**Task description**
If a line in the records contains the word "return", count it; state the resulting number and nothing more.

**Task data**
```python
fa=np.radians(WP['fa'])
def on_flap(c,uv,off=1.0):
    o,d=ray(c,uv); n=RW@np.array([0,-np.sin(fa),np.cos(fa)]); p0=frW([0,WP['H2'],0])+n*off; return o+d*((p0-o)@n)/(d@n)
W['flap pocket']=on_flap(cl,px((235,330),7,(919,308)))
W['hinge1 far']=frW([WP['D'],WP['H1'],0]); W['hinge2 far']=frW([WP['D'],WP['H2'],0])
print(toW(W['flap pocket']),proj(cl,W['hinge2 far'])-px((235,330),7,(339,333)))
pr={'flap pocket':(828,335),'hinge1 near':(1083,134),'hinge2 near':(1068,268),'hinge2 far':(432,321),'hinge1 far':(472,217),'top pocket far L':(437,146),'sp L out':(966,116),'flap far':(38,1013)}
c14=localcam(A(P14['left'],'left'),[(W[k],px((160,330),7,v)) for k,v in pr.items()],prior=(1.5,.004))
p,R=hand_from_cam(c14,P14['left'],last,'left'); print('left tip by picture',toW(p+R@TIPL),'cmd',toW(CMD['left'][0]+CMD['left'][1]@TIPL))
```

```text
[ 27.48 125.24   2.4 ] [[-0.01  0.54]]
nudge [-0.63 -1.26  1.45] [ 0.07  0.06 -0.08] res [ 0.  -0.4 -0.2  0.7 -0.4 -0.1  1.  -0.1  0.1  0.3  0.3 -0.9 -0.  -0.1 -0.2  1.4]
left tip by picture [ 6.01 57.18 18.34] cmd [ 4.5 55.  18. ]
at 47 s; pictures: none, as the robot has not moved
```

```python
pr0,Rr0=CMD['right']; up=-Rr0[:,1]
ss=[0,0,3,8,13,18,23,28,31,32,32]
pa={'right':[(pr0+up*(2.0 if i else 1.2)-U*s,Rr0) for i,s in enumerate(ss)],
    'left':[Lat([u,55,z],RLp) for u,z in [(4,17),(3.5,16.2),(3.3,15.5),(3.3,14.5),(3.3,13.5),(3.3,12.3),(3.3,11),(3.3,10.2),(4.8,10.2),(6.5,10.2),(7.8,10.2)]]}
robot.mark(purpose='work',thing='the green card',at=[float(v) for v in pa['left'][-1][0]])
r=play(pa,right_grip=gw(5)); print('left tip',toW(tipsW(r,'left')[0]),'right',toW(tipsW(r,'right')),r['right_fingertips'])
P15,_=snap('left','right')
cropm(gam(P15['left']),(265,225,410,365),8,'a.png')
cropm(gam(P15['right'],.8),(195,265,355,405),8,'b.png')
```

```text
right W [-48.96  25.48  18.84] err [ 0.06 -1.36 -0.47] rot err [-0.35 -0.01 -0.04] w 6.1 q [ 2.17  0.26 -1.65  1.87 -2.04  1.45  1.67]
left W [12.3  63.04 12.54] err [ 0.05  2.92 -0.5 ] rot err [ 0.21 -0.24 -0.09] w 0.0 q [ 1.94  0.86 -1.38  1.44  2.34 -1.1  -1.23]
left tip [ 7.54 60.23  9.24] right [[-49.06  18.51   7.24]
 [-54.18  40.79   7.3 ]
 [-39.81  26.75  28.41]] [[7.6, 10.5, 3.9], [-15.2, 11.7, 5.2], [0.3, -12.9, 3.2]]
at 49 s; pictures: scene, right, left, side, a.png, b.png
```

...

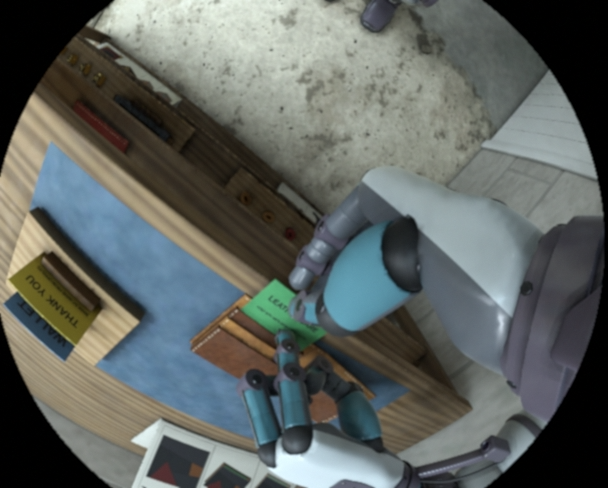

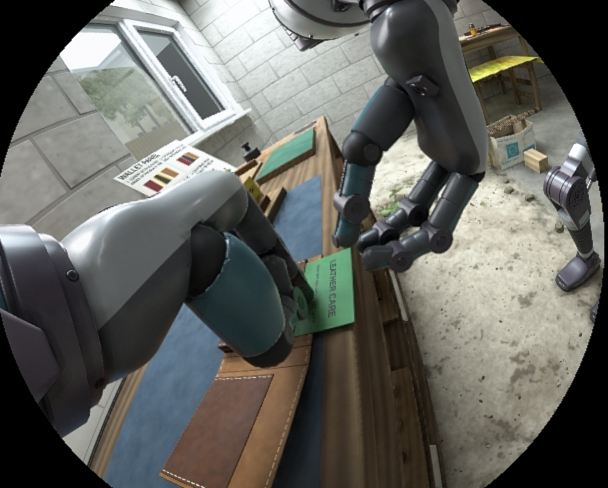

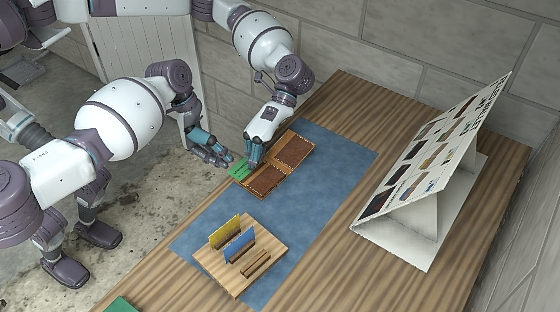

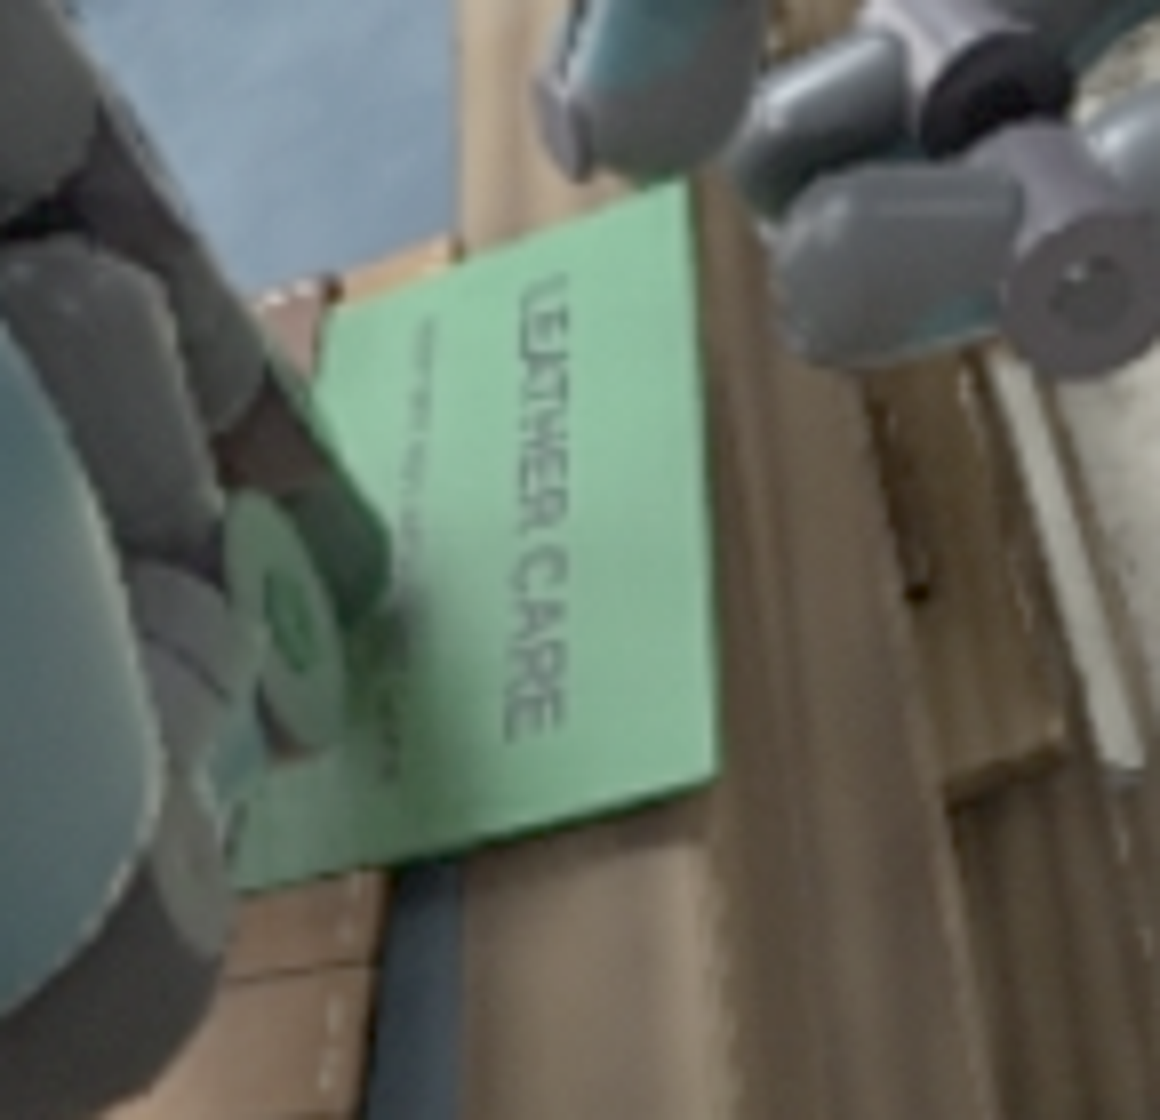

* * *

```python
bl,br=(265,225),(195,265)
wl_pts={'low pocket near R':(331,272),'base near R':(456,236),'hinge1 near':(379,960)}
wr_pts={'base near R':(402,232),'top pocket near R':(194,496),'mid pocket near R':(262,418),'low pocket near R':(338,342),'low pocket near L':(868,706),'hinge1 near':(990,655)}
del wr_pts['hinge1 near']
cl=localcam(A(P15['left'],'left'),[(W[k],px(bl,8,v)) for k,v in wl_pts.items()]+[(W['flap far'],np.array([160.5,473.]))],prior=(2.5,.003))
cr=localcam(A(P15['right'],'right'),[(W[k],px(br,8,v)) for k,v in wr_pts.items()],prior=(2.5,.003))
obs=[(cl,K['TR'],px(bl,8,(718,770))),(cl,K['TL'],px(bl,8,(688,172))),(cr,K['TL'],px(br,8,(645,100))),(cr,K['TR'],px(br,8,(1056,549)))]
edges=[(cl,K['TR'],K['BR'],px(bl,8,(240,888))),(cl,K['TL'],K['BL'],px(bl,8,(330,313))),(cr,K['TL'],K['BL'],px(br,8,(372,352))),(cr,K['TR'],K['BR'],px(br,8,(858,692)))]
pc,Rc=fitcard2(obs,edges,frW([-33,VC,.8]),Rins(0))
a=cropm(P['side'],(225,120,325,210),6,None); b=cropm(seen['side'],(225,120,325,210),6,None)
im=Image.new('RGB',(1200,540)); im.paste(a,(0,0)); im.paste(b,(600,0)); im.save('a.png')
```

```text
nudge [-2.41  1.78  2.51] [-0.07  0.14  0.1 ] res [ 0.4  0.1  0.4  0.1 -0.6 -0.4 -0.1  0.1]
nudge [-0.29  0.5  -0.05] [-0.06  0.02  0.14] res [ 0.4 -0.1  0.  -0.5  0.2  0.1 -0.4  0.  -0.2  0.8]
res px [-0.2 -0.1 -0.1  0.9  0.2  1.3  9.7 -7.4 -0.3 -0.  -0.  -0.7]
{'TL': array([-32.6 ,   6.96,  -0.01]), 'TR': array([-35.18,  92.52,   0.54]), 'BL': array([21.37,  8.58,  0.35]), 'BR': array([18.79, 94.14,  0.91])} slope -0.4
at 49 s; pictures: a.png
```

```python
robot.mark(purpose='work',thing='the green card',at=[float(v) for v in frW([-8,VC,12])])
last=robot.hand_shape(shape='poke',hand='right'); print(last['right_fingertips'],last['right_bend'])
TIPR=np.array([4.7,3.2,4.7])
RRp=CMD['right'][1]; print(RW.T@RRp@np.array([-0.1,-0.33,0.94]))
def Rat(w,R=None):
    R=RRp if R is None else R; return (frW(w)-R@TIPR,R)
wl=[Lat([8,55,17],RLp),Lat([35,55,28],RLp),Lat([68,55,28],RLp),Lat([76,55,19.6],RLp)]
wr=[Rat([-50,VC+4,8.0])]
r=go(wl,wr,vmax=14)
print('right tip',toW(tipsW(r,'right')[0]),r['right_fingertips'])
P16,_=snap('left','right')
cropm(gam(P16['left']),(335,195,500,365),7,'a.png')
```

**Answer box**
2